Use the Timefair Salary Growth Simulator to run your own numbers.

Job Change vs. Waiting for Raises

According to Pew Research Center (2022), workers who changed jobs saw a median salary increase of +9.7%, versus +5.9% for those who stayed. In strong job markets, job changes have historically delivered 10–20%+ salary bumps.

At a 2% annual growth rate, earning a 15% raise takes approximately 7 years. A single strategic job move can compress that into one transition.

When to seriously consider a job change:

  • Your annual raise is below 2% and market rates for your role are 15%+ higher
  • Your projected salary in 10 years falls below current market rate for your role
  • The salary growth simulator shows your income trailing inflation over the next decade

The Timefair Salary Growth Simulator lets you enter a "post-job-change" salary to compare the two paths side by side.

If you want to check whether your total hourly compensation is competitive (accounting for overtime), use the Hourly Rate Calculator. Knowing your effective hourly rate, not just your headline salary, often changes the picture.

If you're in Japan and want to verify your overtime pay is being calculated correctly, the Overtime Pay Calculator can help you confirm whether you're receiving what you're owed.

Final Thoughts

The average annual salary growth rate is 2–4% depending on country, company size, and industry. Inflation erodes a significant portion of that — which means even "good" raises can feel stagnant.

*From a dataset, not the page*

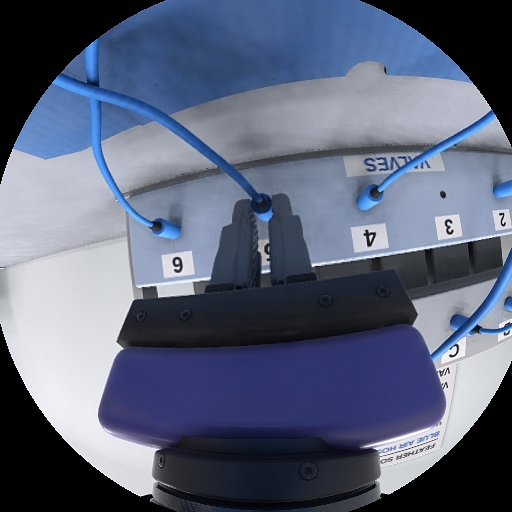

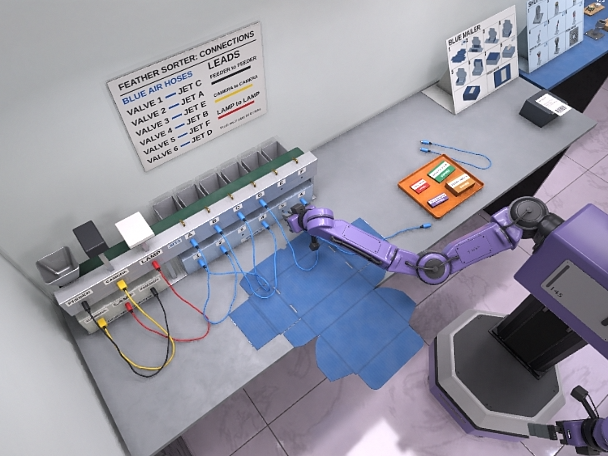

The Timefair free Salary Growth Simulator makes it easy to see your long-term trajectory and compare it directly with what a job change could deliver. Put in your numbers — then decide whether to stay, negotiate, or move.

FAQ

Q: How do I calculate my salary growth rate?

A: Use the formula: (This Year's Salary − Last Year's Salary) ÷ Last Year's Salary × 100. For example, if you went from $85,000 to $87,500, your growth rate is 2.94%. Enter this into the Timefair Salary Growth Simulator to project your income over 5, 10, or 20 years.

Q: What's the difference between a base pay increase and a merit raise?

A: A base pay increase moves the entire salary scale up — everyone gets it. A merit raise is tied to your individual performance review and is competitive within a fixed budget. Both show up as "raises," but they have different drivers and different implications for negotiation.

Q: Is a 2% annual raise good or bad?

A: It depends on inflation. In a 3–4% inflation environment, a 2% raise is a real-terms pay cut. For your salary to grow in real terms, your raise needs to exceed the inflation rate. Aim for 3%+ to stay ahead. Use the simulator to see what different scenarios look like over 10+ years.

Q: How can I negotiate a higher raise?

A: Research market rates for your role using sites like LinkedIn Salary, Glassdoor, or Levels.fyi. Calculate the gap between your current salary and market rate, and bring that number — not a vague feeling — to your manager. Specific data ("the median for my role in this city is $X, and I'm at $Y") is more actionable than a general request for more money.

Q: Is it better to job-hop for raises or wait for internal promotions?

A: On average, job changes deliver 10–20% salary increases in a single move, while annual raises average 2–4%. If internal raises are below 2% and external opportunities offer 15%+ more, a job change compresses years of incremental growth into one transition. Use the Salary Growth Simulator's job-change comparison feature to see the long-term difference in your specific case.